U.S. Cyber Command’s (CYBERCOM) Air Force component will likely add between 1,200 and 1,500 largely civilian cyber jobs to help the service and the combatant command bolster their cyber defense efforts, according to the Air Force’s space chief.

The new figures announced by Air Force Space Command (AFSPC) chief Gen. William Shelton are a clarification from last January when he said the service could add “well over” 1,000 cyber jobs (Defense Daily, Jan. 18). Shelton said Tuesday at a Peter Huessy congressional breakfast series event on Capitol Hill that Air Force demand for these cyber jobs would be about 1,500.

Air Force Space Command chief Gen. William Shelton. Photo: Air Force.

“I’m being a little fuzzy on the numbers because the numbers are being finalized,” Shelton said. “When I said about 1,000, we really thought the number was about 1,200. When I say 1,500, we’re not sure exactly where it’s going to settle, but it’s gone up from where we thought it was originally going to be.”
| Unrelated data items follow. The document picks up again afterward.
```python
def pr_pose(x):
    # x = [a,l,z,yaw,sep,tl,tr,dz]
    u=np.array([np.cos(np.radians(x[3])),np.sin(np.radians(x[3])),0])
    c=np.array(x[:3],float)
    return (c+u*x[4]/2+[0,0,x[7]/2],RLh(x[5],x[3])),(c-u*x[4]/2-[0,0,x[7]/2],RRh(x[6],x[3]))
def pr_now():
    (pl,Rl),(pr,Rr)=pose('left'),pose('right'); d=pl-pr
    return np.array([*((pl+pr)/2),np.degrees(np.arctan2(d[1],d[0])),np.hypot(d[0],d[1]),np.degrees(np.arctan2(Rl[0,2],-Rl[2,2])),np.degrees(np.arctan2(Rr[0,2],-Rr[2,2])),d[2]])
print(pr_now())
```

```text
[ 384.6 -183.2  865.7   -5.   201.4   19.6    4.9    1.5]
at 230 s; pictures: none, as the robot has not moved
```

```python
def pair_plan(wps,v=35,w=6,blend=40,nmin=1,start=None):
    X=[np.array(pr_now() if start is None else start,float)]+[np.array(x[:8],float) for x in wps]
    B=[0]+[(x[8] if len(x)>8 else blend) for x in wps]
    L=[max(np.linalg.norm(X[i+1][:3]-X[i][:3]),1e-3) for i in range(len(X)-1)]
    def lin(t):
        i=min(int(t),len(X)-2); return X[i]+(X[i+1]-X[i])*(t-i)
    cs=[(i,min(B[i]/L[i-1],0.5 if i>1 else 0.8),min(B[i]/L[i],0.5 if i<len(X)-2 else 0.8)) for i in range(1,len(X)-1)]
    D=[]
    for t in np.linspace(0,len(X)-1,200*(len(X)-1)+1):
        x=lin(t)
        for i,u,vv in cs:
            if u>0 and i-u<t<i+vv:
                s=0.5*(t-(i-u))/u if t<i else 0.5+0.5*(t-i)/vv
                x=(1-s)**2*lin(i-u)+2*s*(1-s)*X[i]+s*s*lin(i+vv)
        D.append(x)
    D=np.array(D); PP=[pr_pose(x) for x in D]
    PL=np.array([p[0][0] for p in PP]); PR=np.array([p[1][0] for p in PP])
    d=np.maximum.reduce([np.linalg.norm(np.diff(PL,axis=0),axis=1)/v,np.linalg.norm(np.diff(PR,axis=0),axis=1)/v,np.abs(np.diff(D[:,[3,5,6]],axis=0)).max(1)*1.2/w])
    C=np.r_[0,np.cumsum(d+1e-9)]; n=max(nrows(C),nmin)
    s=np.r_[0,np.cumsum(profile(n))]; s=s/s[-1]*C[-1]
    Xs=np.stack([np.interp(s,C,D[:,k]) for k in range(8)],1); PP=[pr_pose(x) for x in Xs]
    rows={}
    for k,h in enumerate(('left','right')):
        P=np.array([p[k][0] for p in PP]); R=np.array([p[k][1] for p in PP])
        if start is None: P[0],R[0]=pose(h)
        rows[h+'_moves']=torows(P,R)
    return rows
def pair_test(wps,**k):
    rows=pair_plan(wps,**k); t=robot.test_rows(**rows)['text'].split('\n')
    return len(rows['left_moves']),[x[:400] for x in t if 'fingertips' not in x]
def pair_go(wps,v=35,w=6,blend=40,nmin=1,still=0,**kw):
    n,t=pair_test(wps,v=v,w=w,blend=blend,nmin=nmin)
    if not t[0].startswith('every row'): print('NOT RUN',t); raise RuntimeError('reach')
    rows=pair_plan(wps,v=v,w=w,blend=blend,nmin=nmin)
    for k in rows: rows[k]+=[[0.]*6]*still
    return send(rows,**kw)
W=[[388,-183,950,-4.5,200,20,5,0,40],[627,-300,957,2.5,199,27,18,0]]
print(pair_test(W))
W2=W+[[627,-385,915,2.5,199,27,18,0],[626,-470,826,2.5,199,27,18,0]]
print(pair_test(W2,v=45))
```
Shelton in January said the hires would be about 70 or 80 percent civilian. Shelton said, despite sequestration related furloughs for Defense Department civilians last that began last week, these cyber jobs would be filled because the service knows how important they are. The Air Force chief scientist said last week that her office has been disproportionally impacted by sequestration because the service’s researchers are disproportionally civilian (Defense Daily, July 12).

“We’re going to carve those people out somewhere from within the Air Force structure and we’ll fund those billets because this is a high priority within the department.”

Shelton also said offensive cyber operations is the focus of Cyber Command standing up these national and combatant command cyber squads. Shelton, as head of Space Command, has authority over the 24th Air Force, which is the operational warfighting organization that establishes, operates, maintains and defends Air Force networks.